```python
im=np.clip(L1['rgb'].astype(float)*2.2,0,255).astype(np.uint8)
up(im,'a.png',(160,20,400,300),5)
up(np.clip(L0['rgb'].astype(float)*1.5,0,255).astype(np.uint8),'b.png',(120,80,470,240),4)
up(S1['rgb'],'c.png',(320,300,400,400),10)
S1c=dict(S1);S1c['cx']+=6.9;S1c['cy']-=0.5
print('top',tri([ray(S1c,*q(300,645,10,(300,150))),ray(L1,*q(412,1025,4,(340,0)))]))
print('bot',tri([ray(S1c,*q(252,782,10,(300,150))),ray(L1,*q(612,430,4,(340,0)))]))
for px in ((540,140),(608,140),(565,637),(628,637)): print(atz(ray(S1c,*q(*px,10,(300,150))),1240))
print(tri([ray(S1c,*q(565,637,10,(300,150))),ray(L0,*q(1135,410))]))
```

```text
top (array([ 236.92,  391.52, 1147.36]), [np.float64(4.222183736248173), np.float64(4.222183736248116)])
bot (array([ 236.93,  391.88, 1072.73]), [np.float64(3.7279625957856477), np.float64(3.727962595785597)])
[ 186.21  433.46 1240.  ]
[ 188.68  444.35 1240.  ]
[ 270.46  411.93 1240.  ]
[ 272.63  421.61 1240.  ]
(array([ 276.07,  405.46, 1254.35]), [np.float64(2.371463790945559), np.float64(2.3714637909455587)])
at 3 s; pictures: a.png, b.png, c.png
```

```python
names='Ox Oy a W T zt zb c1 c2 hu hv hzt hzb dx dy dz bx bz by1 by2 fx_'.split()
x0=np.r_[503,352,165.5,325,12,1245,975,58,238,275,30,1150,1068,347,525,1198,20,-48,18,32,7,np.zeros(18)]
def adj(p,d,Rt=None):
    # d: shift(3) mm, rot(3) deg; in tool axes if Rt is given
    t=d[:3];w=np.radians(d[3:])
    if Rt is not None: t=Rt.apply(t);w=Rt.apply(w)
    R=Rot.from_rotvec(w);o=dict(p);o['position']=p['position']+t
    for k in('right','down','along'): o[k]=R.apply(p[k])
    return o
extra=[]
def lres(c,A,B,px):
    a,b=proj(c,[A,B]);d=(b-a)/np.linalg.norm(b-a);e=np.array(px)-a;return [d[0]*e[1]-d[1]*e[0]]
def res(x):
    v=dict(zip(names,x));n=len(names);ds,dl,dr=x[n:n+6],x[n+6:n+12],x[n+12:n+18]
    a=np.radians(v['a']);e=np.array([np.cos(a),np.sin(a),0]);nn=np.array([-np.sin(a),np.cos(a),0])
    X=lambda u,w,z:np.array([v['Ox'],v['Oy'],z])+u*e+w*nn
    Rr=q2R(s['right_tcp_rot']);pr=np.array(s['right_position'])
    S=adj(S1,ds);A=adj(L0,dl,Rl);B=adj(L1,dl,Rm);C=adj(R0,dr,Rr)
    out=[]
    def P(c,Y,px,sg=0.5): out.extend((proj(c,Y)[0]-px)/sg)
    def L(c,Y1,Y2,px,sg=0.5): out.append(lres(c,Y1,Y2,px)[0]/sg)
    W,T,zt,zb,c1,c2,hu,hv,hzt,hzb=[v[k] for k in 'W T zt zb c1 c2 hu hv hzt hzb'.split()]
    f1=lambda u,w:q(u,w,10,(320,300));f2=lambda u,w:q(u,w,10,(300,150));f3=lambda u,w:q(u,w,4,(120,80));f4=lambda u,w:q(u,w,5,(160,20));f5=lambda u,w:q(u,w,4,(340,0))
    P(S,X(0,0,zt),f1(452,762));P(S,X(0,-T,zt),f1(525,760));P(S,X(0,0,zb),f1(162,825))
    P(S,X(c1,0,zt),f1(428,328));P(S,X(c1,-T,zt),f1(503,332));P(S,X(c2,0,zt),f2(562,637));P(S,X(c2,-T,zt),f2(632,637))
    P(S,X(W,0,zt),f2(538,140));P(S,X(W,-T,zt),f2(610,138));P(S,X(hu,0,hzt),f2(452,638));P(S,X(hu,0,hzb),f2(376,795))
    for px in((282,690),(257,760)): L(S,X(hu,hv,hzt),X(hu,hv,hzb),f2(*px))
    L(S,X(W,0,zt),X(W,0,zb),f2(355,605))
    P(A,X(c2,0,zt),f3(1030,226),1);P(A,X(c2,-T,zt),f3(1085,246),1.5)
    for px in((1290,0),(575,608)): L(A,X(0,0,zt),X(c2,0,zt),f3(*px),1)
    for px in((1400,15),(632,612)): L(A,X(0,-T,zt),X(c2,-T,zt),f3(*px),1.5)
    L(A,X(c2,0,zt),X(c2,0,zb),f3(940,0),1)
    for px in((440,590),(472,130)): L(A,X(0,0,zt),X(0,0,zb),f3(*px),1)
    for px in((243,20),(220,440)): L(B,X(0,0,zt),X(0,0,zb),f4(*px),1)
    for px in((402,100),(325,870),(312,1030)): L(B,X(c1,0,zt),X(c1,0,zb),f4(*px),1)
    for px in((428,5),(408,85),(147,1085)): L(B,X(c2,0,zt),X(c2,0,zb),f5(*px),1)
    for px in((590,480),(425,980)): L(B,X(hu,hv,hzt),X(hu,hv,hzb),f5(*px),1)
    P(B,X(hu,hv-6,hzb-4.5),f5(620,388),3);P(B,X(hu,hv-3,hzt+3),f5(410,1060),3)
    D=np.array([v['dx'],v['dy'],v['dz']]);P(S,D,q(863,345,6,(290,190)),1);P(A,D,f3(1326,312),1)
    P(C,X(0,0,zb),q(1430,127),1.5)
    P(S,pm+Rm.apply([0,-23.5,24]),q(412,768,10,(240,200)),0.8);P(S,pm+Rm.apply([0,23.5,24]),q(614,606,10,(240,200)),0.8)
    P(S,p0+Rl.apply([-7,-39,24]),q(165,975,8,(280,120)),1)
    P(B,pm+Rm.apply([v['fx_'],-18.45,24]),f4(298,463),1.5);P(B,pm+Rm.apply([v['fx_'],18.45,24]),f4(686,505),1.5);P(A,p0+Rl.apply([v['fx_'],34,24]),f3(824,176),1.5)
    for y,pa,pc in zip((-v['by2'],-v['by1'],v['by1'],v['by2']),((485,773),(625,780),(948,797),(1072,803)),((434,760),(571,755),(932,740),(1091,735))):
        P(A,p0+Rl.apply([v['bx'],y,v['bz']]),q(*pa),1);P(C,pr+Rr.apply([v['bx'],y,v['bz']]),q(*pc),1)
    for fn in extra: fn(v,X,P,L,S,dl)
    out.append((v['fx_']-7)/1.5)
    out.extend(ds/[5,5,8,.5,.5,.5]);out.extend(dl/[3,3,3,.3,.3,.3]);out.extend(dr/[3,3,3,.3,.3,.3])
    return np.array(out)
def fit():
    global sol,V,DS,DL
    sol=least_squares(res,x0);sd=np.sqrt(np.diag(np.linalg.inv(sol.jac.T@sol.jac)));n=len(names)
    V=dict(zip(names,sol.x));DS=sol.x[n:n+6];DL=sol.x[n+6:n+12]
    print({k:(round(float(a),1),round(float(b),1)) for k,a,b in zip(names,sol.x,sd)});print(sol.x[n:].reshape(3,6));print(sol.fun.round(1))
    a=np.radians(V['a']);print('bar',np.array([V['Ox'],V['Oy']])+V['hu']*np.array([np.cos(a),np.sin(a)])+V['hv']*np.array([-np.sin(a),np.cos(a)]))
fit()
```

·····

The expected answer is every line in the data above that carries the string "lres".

def lres(c,A,B,px):
    def L(c,Y1,Y2,px,sg=0.5): out.append(lres(c,Y1,Y2,px)[0]/sg)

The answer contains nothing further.